Russia Moves to Boost Arctic Shipping
This year has seen a record number of ships pass through the Northeast Passage in the Arctic Ocean. Russian President Vladimir Putin is doing all he can to make the route even more attractive.
The earth has rarely been as warm as it is today – and it has never been this small. In the distant past, traveling from Hamburg to Shanghai by ship meant sailing around Africa, a journey of at least 28,000 kilometers (17,400 miles). A short cut became available in 1869, with the opening of the Suez Canal, an event so epochal that Giuseppe Verdi was asked to compose a hymn for the celebration. After that, the Hamburg-Shanghai route measured only about 20,000 kilometers.
Now another hymn could be needed, albeit a Russian one. Global warming has led to the rapid melting of Arctic sea ice. Where the thick ice pack stretched off the Siberian coast in August only a few years ago, there is nothing but the gray and cold Arctic Ocean today.
The ice cap off Siberia now almost completely disappears in the summer months. Although there are still isolated floes, the Arctic Ocean is navigable. Coastal ice vanished for the first time in the summer of 2005, and it has been disappearing every summer since 2007. There was never as little Arctic ice as in mid-September 2012, and the ice has never melted as quickly as it did in the first half of July 2013, with an area twice the size of Bavaria disappearing every day.
The Barents Sea is now open, as is the Kara Sea, and even the Laptev Sea and the Chukchi Sea are currently navigable without an icebreaker escort (see map). The ice cap only remains intact farther to the north.
The record thaw in the polar region is giving hope to many ship owners, Russian politicians and energy companies like Gazprom and Novatek. As a result of climate change, a maritime route of only 14,000 kilometers now separates Hamburg and Shanghai. And an irresistible treasure lies buried about halfway along this route, in the virtually uninhabited but thawing permafrost of northwestern Siberia: one of the largest natural gas deposits on the planet.
Euphoric Tones
Adventurers and explorers have tried to conquer the legendary Northeast Passage between the Atlantic and Pacific Oceans for more than 500 years. Many failed, drowned or froze to death. It wasn’t until 1879 that a Swedish expedition managed to cross the Northeast Passage for the first time.
The Soviets, with the help of powerful icebreakers, managed to use the route a number of times after 1932, primarily to transport lumber and pelts. But the route never played a role in international maritime traffic. It remained sensitive – politically, geographically and, most of all, climatically – until today.

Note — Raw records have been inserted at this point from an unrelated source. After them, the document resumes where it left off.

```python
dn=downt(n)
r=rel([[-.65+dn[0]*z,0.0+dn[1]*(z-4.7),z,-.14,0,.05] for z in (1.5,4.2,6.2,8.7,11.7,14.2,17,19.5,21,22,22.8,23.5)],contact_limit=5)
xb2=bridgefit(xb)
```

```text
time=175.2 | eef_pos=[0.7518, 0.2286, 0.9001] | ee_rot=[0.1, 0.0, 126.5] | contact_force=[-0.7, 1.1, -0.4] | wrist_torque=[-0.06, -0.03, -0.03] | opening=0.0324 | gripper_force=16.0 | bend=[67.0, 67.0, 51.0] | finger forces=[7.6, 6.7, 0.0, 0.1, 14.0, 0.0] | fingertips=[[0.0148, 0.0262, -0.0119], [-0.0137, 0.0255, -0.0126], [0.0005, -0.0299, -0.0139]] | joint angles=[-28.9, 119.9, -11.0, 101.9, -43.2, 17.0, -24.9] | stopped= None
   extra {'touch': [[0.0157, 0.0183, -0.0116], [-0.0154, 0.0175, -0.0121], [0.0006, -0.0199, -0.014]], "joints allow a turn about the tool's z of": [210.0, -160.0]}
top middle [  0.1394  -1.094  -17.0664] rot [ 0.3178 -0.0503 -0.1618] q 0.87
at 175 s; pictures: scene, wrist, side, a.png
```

Russian President Vladimir Putin has recently taken on euphoric tones when referring to the “Northern Sea Route,” as the Russians call their section of the Northeast Passage. With the help of billions in infrastructure investments, Putin hopes to turn the route into the Suez of the north. In his words, the seaway along the tundra has a golden future as an “international trade route.”
But the only thing international about it will likely be the customers. The Russians insist that they control the entire Northern Sea Route, even though parts of it pass through international waters.
When Putin recently met with Sergei Frank, the director of the state-owned shipping company Sovcomflot, which is involved in the Northeast Passage, Frank was able to relay this piece of encouraging news to the president: “The new route is coming alive before our very eyes.”
Such words still sound brash today. Many polar settlements from the Soviet era have turned into ghost towns. If a ship were in distress in the region, it would take many days for rescue teams to arrive at the scene. Nor are their ship repair yards in the region should a vessel run into technical problems.
Perhaps more concerning, there is also a lack of precise charts and modern meteorological equipment. And no one knows what to do if there were an oil spill.
‘Far Greater Impact’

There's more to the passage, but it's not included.